With his HBO show on hiatus, Bill Maher spent some of his free time Tuesday discussing the aftermath of the November midterms with MSNBC's Keith Olbermann.
"Do you take any comfort in the fact America did not elect [Christine O'Donnell] or [Sharron] Angle in Nevada or, in fact, did not elect a majority of the tea partiers?" Olbermann asked.
Maher may be able to take a little bit of credit for the loss of Republican Senate candidate from Delaware Christine O'Donnell. He used his Real Time show to broadcast a clip of O'Donnell admitting she had once dabbled in witchcraft.

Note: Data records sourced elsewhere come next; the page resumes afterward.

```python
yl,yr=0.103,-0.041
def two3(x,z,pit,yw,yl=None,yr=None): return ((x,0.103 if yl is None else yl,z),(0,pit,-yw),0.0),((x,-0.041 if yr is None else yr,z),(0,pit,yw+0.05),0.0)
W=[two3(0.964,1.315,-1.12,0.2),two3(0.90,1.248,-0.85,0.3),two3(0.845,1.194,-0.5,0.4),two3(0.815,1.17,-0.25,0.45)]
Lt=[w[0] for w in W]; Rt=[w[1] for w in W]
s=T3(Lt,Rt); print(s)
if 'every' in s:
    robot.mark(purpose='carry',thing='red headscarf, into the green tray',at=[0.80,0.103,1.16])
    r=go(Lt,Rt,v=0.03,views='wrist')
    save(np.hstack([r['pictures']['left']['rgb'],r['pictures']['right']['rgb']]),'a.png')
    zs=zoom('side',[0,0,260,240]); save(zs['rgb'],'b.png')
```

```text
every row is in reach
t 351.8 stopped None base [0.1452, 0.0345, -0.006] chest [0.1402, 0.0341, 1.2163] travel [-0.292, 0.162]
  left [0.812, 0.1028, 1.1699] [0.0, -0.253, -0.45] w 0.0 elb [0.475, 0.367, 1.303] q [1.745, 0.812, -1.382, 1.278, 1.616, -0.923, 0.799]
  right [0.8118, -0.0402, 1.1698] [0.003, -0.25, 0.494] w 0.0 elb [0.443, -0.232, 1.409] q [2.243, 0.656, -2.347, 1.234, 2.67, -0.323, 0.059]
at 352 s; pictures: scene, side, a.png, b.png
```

O'Donnell appears to have overreacted by eventually running a campaign ad declaring, "I am not a witch."
"Of course I take a lot of comfort in that," Maher replied. "Yes, I think America did draw a line and when the nuts started falling out of the nut bag this year. They said, 'Yeah, even us, the electorate of America, the crack baby that we are, is going to say enough is enough.'"
Maher explained the Senate race in Nevada between Sen. Harry Reid and Sharron Angle was the epitome of what is going on in America. "You know what, [Sen. Harry Reid] was a guy who got a lot done in the Senate, as opposed to the crazy lady with 20 dead cats in the basement. That was the choice and it was that close? So yeah, I take some comfort, but not a lot," Maher said.
"It was a gigantic victory for the Republicans, but they shouldn't kid themselves either. People weren't really voting for them. People were just voting against the Democrats," Maher continued.
Maher observed that the Democrats' success in Congress had largely been overlooked.
"It's not widely reported in the mainstream media, this was one of the most successful Congresses in, like, 40 years probably since LBJ. The problem is they don't tell people about it."
"False equivalency is a sin in this country," Maher told Olbermann. "To pretend that both sides have moderates, they don't. There are no moderates on the Republican side."
"At some point the left moved to the center, the right moved into a mental hospital. And there is no middle anymore. The right keeps -- the Republicans keep staking out turf further and further to the right and demand that the Democrats meet them in the middle. But it's not the middle anymore."
"That's why health care is so watered down, because it's really Bob Dole's old Republican plan from 1994, but somehow that got to be the middle now," Maher pointed out.
Real Time with Bill Maher returns to HBO on Jan. 14, 2011.
This video is from MSNBC's Countdown, broadcast Nov. 16, 2010.